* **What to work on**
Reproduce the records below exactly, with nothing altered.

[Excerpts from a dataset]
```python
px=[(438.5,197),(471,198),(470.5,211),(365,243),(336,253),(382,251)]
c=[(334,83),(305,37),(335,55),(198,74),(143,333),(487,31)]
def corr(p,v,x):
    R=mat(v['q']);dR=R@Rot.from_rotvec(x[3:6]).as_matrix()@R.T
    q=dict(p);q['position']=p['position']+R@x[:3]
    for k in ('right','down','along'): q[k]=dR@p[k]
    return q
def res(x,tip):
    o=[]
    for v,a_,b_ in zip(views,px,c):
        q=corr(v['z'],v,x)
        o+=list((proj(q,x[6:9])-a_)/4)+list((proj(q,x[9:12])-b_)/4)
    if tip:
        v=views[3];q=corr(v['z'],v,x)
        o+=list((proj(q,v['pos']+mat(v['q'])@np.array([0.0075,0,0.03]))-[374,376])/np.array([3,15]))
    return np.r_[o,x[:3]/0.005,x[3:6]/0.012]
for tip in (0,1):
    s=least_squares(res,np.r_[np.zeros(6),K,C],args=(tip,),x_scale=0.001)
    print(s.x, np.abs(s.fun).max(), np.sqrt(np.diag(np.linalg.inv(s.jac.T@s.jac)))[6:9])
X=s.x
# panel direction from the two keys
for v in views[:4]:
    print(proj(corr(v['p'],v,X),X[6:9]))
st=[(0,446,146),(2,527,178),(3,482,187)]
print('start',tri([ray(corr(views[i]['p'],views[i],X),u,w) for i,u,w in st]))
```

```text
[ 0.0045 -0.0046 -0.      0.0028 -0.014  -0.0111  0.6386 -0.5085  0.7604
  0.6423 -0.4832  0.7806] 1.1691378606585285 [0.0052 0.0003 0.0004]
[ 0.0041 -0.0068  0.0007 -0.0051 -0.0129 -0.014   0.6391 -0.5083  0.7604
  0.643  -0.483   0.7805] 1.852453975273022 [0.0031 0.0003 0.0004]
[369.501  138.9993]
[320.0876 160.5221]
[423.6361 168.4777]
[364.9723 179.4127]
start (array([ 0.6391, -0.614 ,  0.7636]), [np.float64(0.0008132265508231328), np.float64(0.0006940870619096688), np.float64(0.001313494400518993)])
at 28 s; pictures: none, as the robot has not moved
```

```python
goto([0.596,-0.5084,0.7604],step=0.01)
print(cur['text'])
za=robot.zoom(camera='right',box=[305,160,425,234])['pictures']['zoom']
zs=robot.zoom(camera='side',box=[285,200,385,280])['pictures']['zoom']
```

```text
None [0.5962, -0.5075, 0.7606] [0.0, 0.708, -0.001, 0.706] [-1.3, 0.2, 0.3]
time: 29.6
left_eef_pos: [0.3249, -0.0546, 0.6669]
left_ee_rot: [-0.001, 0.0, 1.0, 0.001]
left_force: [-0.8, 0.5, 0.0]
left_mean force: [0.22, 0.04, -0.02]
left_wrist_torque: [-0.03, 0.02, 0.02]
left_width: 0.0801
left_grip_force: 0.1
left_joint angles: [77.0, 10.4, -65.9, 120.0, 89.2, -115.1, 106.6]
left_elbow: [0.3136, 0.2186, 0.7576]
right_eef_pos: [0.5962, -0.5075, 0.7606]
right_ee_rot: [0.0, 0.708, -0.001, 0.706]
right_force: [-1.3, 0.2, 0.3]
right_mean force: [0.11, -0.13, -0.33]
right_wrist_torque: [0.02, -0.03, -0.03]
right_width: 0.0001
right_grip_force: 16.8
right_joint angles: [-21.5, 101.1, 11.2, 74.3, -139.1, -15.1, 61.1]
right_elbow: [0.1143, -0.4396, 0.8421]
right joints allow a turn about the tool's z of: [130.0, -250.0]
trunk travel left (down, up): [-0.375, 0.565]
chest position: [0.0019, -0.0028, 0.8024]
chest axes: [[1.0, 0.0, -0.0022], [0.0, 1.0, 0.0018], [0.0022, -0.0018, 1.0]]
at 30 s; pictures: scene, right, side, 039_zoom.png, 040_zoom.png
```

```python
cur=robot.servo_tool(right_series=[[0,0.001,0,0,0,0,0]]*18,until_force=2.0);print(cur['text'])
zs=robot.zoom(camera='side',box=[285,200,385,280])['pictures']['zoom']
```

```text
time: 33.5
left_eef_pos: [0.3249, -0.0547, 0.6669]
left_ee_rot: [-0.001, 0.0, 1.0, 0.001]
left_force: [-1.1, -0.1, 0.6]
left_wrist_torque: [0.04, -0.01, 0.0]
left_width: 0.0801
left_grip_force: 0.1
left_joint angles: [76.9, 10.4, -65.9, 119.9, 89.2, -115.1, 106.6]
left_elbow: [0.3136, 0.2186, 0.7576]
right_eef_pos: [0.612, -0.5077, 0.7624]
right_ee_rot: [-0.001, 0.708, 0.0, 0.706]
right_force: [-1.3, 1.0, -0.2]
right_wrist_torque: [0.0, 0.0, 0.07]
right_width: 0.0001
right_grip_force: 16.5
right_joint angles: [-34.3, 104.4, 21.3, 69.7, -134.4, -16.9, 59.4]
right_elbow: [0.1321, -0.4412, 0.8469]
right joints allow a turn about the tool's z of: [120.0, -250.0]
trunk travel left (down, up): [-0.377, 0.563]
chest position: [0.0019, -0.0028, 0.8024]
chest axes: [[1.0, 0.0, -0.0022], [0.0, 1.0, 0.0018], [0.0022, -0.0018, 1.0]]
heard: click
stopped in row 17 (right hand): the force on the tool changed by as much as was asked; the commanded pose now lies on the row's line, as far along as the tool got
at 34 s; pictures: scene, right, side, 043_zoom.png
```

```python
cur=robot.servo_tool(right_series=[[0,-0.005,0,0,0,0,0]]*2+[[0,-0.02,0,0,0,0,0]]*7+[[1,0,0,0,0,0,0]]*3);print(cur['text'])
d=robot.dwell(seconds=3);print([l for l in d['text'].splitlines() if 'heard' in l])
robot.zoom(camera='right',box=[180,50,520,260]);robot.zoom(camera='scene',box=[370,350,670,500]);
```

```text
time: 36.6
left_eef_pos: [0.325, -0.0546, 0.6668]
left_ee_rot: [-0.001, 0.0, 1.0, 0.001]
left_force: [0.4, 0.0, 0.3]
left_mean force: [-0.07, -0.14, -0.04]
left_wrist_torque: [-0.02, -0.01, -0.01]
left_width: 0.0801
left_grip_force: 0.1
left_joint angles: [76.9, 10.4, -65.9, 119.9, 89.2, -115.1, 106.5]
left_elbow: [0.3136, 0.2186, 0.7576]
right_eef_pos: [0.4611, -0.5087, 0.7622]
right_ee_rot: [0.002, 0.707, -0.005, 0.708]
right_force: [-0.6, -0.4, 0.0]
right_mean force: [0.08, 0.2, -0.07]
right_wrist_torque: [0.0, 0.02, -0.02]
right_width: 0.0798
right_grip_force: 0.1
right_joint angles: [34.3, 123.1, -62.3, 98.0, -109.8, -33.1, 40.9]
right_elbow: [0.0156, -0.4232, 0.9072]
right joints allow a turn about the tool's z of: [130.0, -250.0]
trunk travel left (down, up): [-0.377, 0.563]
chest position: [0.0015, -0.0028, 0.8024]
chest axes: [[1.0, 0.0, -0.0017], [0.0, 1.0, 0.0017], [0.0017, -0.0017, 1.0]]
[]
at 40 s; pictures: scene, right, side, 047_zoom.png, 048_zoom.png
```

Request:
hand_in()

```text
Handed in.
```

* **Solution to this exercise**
```python
px=[(438.5,197),(471,198),(470.5,211),(365,243),(336,253),(382,251)]
c=[(334,83),(305,37),(335,55),(198,74),(143,333),(487,31)]
def corr(p,v,x):
    R=mat(v['q']);dR=R@Rot.from_rotvec(x[3:6]).as_matrix()@R.T
    q=dict(p);q['position']=p['position']+R@x[:3]
    for k in ('right','down','along'): q[k]=dR@p[k]
    return q
def res(x,tip):
    o=[]
    for v,a_,b_ in zip(views,px,c):
        q=corr(v['z'],v,x)
        o+=list((proj(q,x[6:9])-a_)/4)+list((proj(q,x[9:12])-b_)/4)
    if tip:
        v=views[3];q=corr(v['z'],v,x)
        o+=list((proj(q,v['pos']+mat(v['q'])@np.array([0.0075,0,0.03]))-[374,376])/np.array([3,15]))
    return np.r_[o,x[:3]/0.005,x[3:6]/0.012]
for tip in (0,1):
    s=least_squares(res,np.r_[np.zeros(6),K,C],args=(tip,),x_scale=0.001)
    print(s.x, np.abs(s.fun).max(), np.sqrt(np.diag(np.linalg.inv(s.jac.T@s.jac)))[6:9])
X=s.x
# panel direction from the two keys
for v in views[:4]:
    print(proj(corr(v['p'],v,X),X[6:9]))
st=[(0,446,146),(2,527,178),(3,482,187)]
print('start',tri([ray(corr(views[i]['p'],views[i],X),u,w) for i,u,w in st]))
```

```text
[ 0.0045 -0.0046 -0.      0.0028 -0.014  -0.0111  0.6386 -0.5085  0.7604
  0.6423 -0.4832  0.7806] 1.1691378606585285 [0.0052 0.0003 0.0004]
[ 0.0041 -0.0068  0.0007 -0.0051 -0.0129 -0.014   0.6391 -0.5083  0.7604
  0.643  -0.483   0.7805] 1.852453975273022 [0.0031 0.0003 0.0004]
[369.501  138.9993]
[320.0876 160.5221]
[423.6361 168.4777]
[364.9723 179.4127]
start (array([ 0.6391, -0.614 ,  0.7636]), [np.float64(0.0008132265508231328), np.float64(0.0006940870619096688), np.float64(0.001313494400518993)])
at 28 s; pictures: none, as the robot has not moved
```

```python
goto([0.596,-0.5084,0.7604],step=0.01)
print(cur['text'])
za=robot.zoom(camera='right',box=[305,160,425,234])['pictures']['zoom']
zs=robot.zoom(camera='side',box=[285,200,385,280])['pictures']['zoom']
```

```text
None [0.5962, -0.5075, 0.7606] [0.0, 0.708, -0.001, 0.706] [-1.3, 0.2, 0.3]
time: 29.6
left_eef_pos: [0.3249, -0.0546, 0.6669]
left_ee_rot: [-0.001, 0.0, 1.0, 0.001]
left_force: [-0.8, 0.5, 0.0]
left_mean force: [0.22, 0.04, -0.02]
left_wrist_torque: [-0.03, 0.02, 0.02]
left_width: 0.0801
left_grip_force: 0.1
left_joint angles: [77.0, 10.4, -65.9, 120.0, 89.2, -115.1, 106.6]
left_elbow: [0.3136, 0.2186, 0.7576]
right_eef_pos: [0.5962, -0.5075, 0.7606]
right_ee_rot: [0.0, 0.708, -0.001, 0.706]
right_force: [-1.3, 0.2, 0.3]
right_mean force: [0.11, -0.13, -0.33]
right_wrist_torque: [0.02, -0.03, -0.03]
right_width: 0.0001
right_grip_force: 16.8
right_joint angles: [-21.5, 101.1, 11.2, 74.3, -139.1, -15.1, 61.1]
right_elbow: [0.1143, -0.4396, 0.8421]
right joints allow a turn about the tool's z of: [130.0, -250.0]
trunk travel left (down, up): [-0.375, 0.565]
chest position: [0.0019, -0.0028, 0.8024]
chest axes: [[1.0, 0.0, -0.0022], [0.0, 1.0, 0.0018], [0.0022, -0.0018, 1.0]]
at 30 s; pictures: scene, right, side, 039_zoom.png, 040_zoom.png
```

```python
cur=robot.servo_tool(right_series=[[0,0.001,0,0,0,0,0]]*18,until_force=2.0);print(cur['text'])
zs=robot.zoom(camera='side',box=[285,200,385,280])['pictures']['zoom']
```

```text
time: 33.5
left_eef_pos: [0.3249, -0.0547, 0.6669]
left_ee_rot: [-0.001, 0.0, 1.0, 0.001]
left_force: [-1.1, -0.1, 0.6]
left_wrist_torque: [0.04, -0.01, 0.0]
left_width: 0.0801
left_grip_force: 0.1
left_joint angles: [76.9, 10.4, -65.9, 119.9, 89.2, -115.1, 106.6]
left_elbow: [0.3136, 0.2186, 0.7576]
right_eef_pos: [0.612, -0.5077, 0.7624]
right_ee_rot: [-0.001, 0.708, 0.0, 0.706]
right_force: [-1.3, 1.0, -0.2]
right_wrist_torque: [0.0, 0.0, 0.07]
right_width: 0.0001
right_grip_force: 16.5
right_joint angles: [-34.3, 104.4, 21.3, 69.7, -134.4, -16.9, 59.4]
right_elbow: [0.1321, -0.4412, 0.8469]
right joints allow a turn about the tool's z of: [120.0, -250.0]
trunk travel left (down, up): [-0.377, 0.563]
chest position: [0.0019, -0.0028, 0.8024]
chest axes: [[1.0, 0.0, -0.0022], [0.0, 1.0, 0.0018], [0.0022, -0.0018, 1.0]]
heard: click
stopped in row 17 (right hand): the force on the tool changed by as much as was asked; the commanded pose now lies on the row's line, as far along as the tool got
at 34 s; pictures: scene, right, side, 043_zoom.png
```

```python
cur=robot.servo_tool(right_series=[[0,-0.005,0,0,0,0,0]]*2+[[0,-0.02,0,0,0,0,0]]*7+[[1,0,0,0,0,0,0]]*3);print(cur['text'])
d=robot.dwell(seconds=3);print([l for l in d['text'].splitlines() if 'heard' in l])
robot.zoom(camera='right',box=[180,50,520,260]);robot.zoom(camera='scene',box=[370,350,670,500]);
```

```text
time: 36.6
left_eef_pos: [0.325, -0.0546, 0.6668]
left_ee_rot: [-0.001, 0.0, 1.0, 0.001]
left_force: [0.4, 0.0, 0.3]
left_mean force: [-0.07, -0.14, -0.04]
left_wrist_torque: [-0.02, -0.01, -0.01]
left_width: 0.0801
left_grip_force: 0.1
left_joint angles: [76.9, 10.4, -65.9, 119.9, 89.2, -115.1, 106.5]
left_elbow: [0.3136, 0.2186, 0.7576]
right_eef_pos: [0.4611, -0.5087, 0.7622]
right_ee_rot: [0.002, 0.707, -0.005, 0.708]
right_force: [-0.6, -0.4, 0.0]
right_mean force: [0.08, 0.2, -0.07]
right_wrist_torque: [0.0, 0.02, -0.02]
right_width: 0.0798
right_grip_force: 0.1
right_joint angles: [34.3, 123.1, -62.3, 98.0, -109.8, -33.1, 40.9]
right_elbow: [0.0156, -0.4232, 0.9072]
right joints allow a turn about the tool's z of: [130.0, -250.0]
trunk travel left (down, up): [-0.377, 0.563]
chest position: [0.0015, -0.0028, 0.8024]
chest axes: [[1.0, 0.0, -0.0017], [0.0, 1.0, 0.0017], [0.0017, -0.0017, 1.0]]
[]
at 40 s; pictures: scene, right, side, 047_zoom.png, 048_zoom.png
```

Request:
hand_in()

```text
Handed in.
```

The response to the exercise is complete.